I wondered what devil’s game he was playing at. I remembered no such people in the village in my time.

‘Or the farmer Stolpel – Ignaz Stolpel?’ he continued.

‘Yes, yes, that one I knew. Did you know him, Major?’

‘Shut up,’ his voice rasped. ‘I ask the questions here. Tell me, what do you know about this Stolpel?’

‘Well, he was the poorest farmer in Fichtehorst. His land was so bad that even the weeds were scrawny. Everybody felt sorry for him because he worked hard. He never complained, though, and he was too proud to accept help. Frau Stolpel worked on the land every day, also, and Josef – that was his son. His father drove the boy as hard as he drove himself. Nobody thought that unjust. It was just the lot of most boys in the village. When he was sixteen, Josef left home. It was said that he had gone south to Czechoslovakia, but nobody knew for sure.’

I paused, remembering the pity we all had felt for the Stolpels. ‘Go on,’ the major ordered.

I told him how the poor farmer had changed after losing his son. He had turned against the village, refusing even to come to Mass and forbidding his wife to go. People said that on Sundays, when the bells rang out, she would cry her heart out, for she was deeply devout.

‘Why wouldn’t he let her go?’ the major asked.

‘They said she sided with the boy, and Stolpel was bitter about it. He didn’t want her to talk to people. Two years after her son ran away, Frau Stolpel died. Her husband went to the funeral in his working clothes. Then he returned to his fields, and worked long into the night. He became more silent and hostile than ever.’

I paused. ‘Do you want me to go on, Major?’

‘Yes.’

My grandmother, I told him, wanted to help the lonely man. She offered him good land in exchange for his barren fields, but he shook his head and went on working. Then, one day, he was found face down on the ground. He was rushed to hospital in a nearby town. He had had a stroke. His farm was auctioned off, but that didn’t even bring in enough money to cover the hospital bills.

‘In the spring, he came back,’ I went on. ‘My grandmother found him wandering on his old farm, and led him to our house.
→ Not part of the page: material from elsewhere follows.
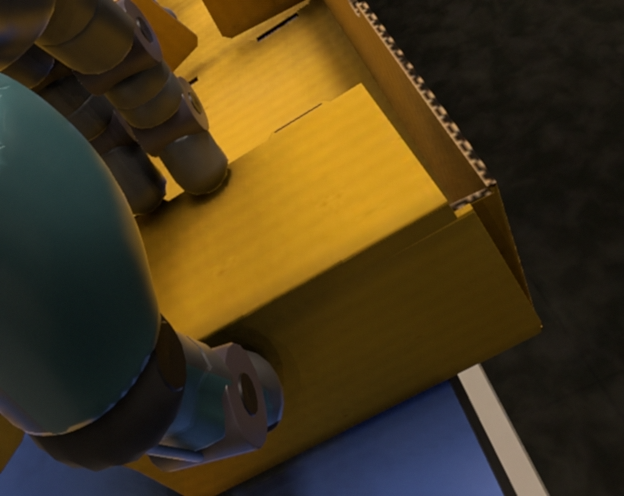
She gave the old man a room, and he sat at our table. He rarely spoke, even in thanks, but he did everything he could to earn his food.
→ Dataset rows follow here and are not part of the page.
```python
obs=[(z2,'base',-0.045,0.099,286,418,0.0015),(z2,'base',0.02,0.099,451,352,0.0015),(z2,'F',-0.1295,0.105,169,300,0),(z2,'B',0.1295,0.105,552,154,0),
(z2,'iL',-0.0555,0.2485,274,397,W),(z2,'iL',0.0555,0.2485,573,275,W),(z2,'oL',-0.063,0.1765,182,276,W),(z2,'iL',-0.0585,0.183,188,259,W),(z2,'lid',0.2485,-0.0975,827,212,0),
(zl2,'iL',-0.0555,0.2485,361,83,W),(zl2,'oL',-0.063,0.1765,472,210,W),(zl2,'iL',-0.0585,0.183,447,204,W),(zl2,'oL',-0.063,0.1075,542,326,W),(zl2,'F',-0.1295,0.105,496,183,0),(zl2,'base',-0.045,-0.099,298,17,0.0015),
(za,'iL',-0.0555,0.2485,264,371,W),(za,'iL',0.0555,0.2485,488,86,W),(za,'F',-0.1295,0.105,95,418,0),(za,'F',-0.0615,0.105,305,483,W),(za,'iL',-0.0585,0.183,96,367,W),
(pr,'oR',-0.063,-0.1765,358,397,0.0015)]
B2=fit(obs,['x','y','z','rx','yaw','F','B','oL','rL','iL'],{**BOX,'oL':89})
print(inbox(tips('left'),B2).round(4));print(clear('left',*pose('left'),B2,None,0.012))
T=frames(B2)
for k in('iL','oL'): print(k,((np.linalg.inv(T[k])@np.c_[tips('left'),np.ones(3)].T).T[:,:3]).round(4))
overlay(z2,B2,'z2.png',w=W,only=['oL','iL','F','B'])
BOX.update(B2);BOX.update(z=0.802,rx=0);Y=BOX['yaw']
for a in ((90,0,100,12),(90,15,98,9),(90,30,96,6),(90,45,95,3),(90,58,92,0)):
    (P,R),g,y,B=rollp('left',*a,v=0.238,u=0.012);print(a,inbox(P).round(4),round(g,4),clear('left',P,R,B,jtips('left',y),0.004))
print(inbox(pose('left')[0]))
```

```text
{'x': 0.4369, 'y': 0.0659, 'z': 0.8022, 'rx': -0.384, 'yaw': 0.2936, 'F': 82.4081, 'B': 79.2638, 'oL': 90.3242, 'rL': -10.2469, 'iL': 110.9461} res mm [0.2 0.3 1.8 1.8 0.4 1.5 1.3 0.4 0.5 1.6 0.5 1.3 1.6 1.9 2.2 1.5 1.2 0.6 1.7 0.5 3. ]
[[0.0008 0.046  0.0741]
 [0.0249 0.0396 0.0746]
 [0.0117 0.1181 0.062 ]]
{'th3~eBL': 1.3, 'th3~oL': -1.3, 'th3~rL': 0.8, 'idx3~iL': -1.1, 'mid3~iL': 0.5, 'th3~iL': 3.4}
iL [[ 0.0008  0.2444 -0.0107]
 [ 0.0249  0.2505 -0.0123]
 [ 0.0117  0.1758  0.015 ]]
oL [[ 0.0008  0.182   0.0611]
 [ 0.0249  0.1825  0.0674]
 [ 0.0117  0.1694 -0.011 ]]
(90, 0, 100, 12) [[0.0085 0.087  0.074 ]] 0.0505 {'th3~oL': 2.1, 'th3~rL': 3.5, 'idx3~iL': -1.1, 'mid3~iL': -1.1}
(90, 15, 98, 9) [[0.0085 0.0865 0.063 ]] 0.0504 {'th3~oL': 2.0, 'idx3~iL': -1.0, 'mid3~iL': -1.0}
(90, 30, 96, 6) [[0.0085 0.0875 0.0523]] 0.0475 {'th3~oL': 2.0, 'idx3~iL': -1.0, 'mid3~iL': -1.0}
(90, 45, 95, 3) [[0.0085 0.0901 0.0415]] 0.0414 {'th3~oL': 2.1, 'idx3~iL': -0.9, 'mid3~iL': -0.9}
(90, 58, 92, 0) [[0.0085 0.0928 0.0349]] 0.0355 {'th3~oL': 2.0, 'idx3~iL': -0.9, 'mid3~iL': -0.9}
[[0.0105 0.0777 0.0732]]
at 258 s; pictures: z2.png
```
‘To my boyish eyes he seemed very old, with his white hair and his tottering step. At first I was a little afraid of him. Then one day, when I was trying to make my first fishing rod, and bungling the job, he took it from me, finished the job skilfully, and gave it back to me. He did all this without speaking, but with a gentleness that took away my fear. After that, there was an unspoken friendship between us.

‘When he died, Grandmother found his wife’s prayer book sewn inside his mattress. In it was a scribbled note: “Father, I go away now and will never come back. I go away because you do not love me. Please be good to Mother.” It was signed: “Josef”.

‘Now do you believe that I’m from Fichtenhorst?’ I finished, a bit embarrassed because I had allowed myself to ramble on about an old man.

The major did not answer. ‘Go back to your cell,’ he ordered harshly. As I turned to leave, he picked up the map. With dismay I realised that he had given me no chance to explain away that incriminating piece of paper – and people had received sentences of five to ten years’ hard labour on flimsier evidence of spying. I had fallen neatly into his trap. The fact that he had not once mentioned the map proved to me that his mind was made up.

I slept through the night, stupefied by fatigue and hopelessness. Early in the morning a guard woke me, saying: ‘Get ready.’

This was it. I was numb with despair.

‘We will take you to the Western Zone,’ the guard said.

Throughout the hour’s walk to the border between two soldiers, I kept expecting to be turned back. This was some cruel trick, I was sure. I still only half believed it when they handed me my papers, and motioned for me to cross the line into West Germany.

‘You are lucky,’ one of them said, not unkindly.

How right he was I understood only when I look inside my passport and saw a new stamp: ‘Second Illegal Crossing of the Border’.

It was signed: ‘Major Josef Stolpel’.